Short Story

Liebe mit drei Buchstaben

Renate löst gern Kreuzworträtsel – und sie sucht die große Liebe. Wird sie beim Speeddating endlich fündig werden? Leider nicht: Günther sammelt Steine und Harald weidet Tiere aus.

Mit der Liebe hat sie es eilig, deshalb geht sie zum Speeddating. Renate Heumann schaut in die geröteten Augen von «Mathias», der ihr gegenübersitzt. Er arbeitet im Vertrieb, was eigentlich schon ein Ausschlusskriterium ist, denn Außendienstler sind nie zu Hause, sondern rammeln sich fröhlich durch die Republik – das hat Renate oft genug im Fernsehen gesehen. Am liebsten schaut sie Tatort, den sie immer aufnehmen muss, weil sie sonntags mit ihrer lieben Frau Mutter telefoniert. Die hat keinen Fernseher, weil sie sich für intellektuell hält.

«Aber das führt zu weit», unterbricht Renate sich selbst und fragt Mathias, was er in seiner Freizeit macht.

«Eigentlich nichts», gesteht er freimütig.

«Aha», brummt Renate – und schon sitzt der nächste Mann an ihrem Tisch.

Jetzt erklärt er detailliert, wie er irgendein Tier ausweidet

Bereits auf den ersten Blick sieht «Harald» recht seltsam aus; irgendwie schräg montiert wie ein billiger Kleiderschrank, der nie perfekt schließt und immer knarzt, wimmert und wackelt. Harald redet zu leise, flüstert fast wie bei der Beichte – Renate muss sich anstrengen, das Geflüster einigermaßen zu verstehen. Harald scheint Jäger zu sein, er redet jedenfalls von Schusswaffen und Innereien – und jetzt erklärt er detailliert, wie er irgendein Tier ausweidet. Schweiß steht ihm auf der Stirn, seine Glatze glänzt.


Das Glöckchen läutet und der nächste Mann plumpst auf den Stuhl. Er sieht attraktiv aus, das schon, aber er scheint ziemlich einfältig zu sein. Renate bestellt einen dritten Rotwein, der ungemein hilft, die vielen Nieten zu ertragen. Groß war der Ertrag bisher jedenfalls nicht: Neulich hat sie den «Thomas» mit nach Hause genommen – der hat sie dann im Prinzip vergewaltigt. Zur Anzeige hat sie das nicht gebracht, denn Renate hasst die Bullen und der Abend war insgesamt doch schön gewesen, findet sie. Seitdem ghostet sie den Thomas.

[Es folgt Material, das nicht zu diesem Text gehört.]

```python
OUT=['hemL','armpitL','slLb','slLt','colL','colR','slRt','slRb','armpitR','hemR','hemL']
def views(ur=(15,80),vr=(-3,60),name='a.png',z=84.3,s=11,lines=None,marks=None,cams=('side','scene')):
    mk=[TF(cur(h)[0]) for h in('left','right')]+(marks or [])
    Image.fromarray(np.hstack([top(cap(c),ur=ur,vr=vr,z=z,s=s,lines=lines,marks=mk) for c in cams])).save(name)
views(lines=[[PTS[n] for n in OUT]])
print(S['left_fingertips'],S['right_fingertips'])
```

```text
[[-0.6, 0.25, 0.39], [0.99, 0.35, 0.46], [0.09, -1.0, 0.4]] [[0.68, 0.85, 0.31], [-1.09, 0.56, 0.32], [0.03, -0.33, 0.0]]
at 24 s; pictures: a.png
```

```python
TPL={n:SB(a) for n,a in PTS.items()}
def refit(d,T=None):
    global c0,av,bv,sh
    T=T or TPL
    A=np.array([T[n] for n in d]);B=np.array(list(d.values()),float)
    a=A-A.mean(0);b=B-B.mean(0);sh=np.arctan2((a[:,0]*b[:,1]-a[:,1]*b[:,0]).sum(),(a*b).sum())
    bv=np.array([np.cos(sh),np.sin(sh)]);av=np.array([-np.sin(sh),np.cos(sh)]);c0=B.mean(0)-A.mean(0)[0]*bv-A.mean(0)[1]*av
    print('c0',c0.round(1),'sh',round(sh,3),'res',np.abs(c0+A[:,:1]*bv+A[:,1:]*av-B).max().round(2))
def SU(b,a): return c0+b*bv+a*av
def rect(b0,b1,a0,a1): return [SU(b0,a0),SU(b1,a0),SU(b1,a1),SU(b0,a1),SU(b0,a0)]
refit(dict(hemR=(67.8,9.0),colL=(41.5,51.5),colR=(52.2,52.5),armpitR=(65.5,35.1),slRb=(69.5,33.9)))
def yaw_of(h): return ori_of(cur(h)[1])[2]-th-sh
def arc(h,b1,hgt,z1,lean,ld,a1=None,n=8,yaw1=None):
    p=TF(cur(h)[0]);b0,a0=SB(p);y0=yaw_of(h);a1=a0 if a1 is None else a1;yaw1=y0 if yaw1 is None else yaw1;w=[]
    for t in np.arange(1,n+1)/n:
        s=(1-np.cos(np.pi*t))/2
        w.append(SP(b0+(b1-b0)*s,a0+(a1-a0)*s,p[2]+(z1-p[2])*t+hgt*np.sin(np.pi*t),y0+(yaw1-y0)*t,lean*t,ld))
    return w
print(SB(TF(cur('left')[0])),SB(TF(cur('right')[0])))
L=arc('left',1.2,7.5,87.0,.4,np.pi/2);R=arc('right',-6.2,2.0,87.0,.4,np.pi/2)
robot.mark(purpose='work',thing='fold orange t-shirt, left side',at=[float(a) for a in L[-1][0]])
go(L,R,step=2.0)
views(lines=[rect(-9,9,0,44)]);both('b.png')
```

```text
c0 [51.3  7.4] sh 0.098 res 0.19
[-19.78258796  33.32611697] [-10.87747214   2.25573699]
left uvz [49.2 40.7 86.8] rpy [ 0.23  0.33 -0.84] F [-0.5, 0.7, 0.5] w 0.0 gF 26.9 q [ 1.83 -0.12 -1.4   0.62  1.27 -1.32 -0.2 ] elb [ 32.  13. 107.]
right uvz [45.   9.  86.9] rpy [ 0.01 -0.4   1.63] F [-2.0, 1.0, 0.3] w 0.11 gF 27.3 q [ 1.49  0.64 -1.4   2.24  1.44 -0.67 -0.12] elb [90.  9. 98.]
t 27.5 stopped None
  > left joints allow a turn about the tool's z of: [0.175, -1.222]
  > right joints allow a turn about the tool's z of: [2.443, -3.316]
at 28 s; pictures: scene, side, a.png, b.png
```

«Na ja, ich sammle Steine», unterbricht «Günther» ihre Erinnerungen.

«Ach, Steine?»

«Jawohl.»

«Sind das diese schönen Zaubersteine, die gegen Krebs und Pickel helfen?»

«Nein. Das sind normale Steine, genauer gesagt Lesesteine», berichtet Günther ohne jede Begeisterung in der Stimme.

«Diese grauen Steine, die überall herumliegen?»

Günther nickt und ergänzt gewissenhaft weitere Details. Es sei die Oberfläche der Steine, die er gern fühle. Mit der Wange auch, oder mit der Zunge.

«Schmecken so schön salzig», säuselt er. Mit seinen erstaunlich dicken Händen formt er dann einen imaginären Stein, um seine typische Größe zu veranschaulichen: «Ungefähr so groß sind die Steine, die es in meine Sammlung schaffen», kommentiert Günther seine Geste. Seine Finger sind grau und krumm.

Renate ist sprachlos.


Dann sitzt schon der nächste Trottel vor ihr: «Andreas», Beamter im Finanzamt Nord. Renate hasst nicht nur die Bullen und Thomas, sondern auch das Finanzamt, das ihr regelmäßig Drohbriefe schickt, die sie nicht versteht, dabei kann sie Deutsch sehr gut – exzellent sogar, sie kennt zahlreiche seltene Wörter und Redewendungen. Gemeinsam mit ihrer lieben Frau Mutter löst sie stundenlang Kreuzworträtsel, ackert ein Rätselheft nach dem anderen durch, um endlich eine Kreuzfahrt zu gewinnen. Bisher leider vergeblich. Doch das, was das Finanzamt zu Papier bringt, rafft Renate nie auf Anhieb.

«Kann ich auf den Tod nicht leiden, so etwas!», schimpft sie. «Das ist systematisch und einschüchternd, das faschistoid und kafkaesk!»

Schnell redet sie sich in Rage, während Andreas zu weinen beginnt, was Renate nur noch wütender macht. Lappen, Geck, Blödling! Sie kippt sich den Wein in den rauen Schlund und rülpst versehentlich.

Erlösung: Das Glöckchen läutet. Doch für heute hat Renate Heumann die Schnauze voll.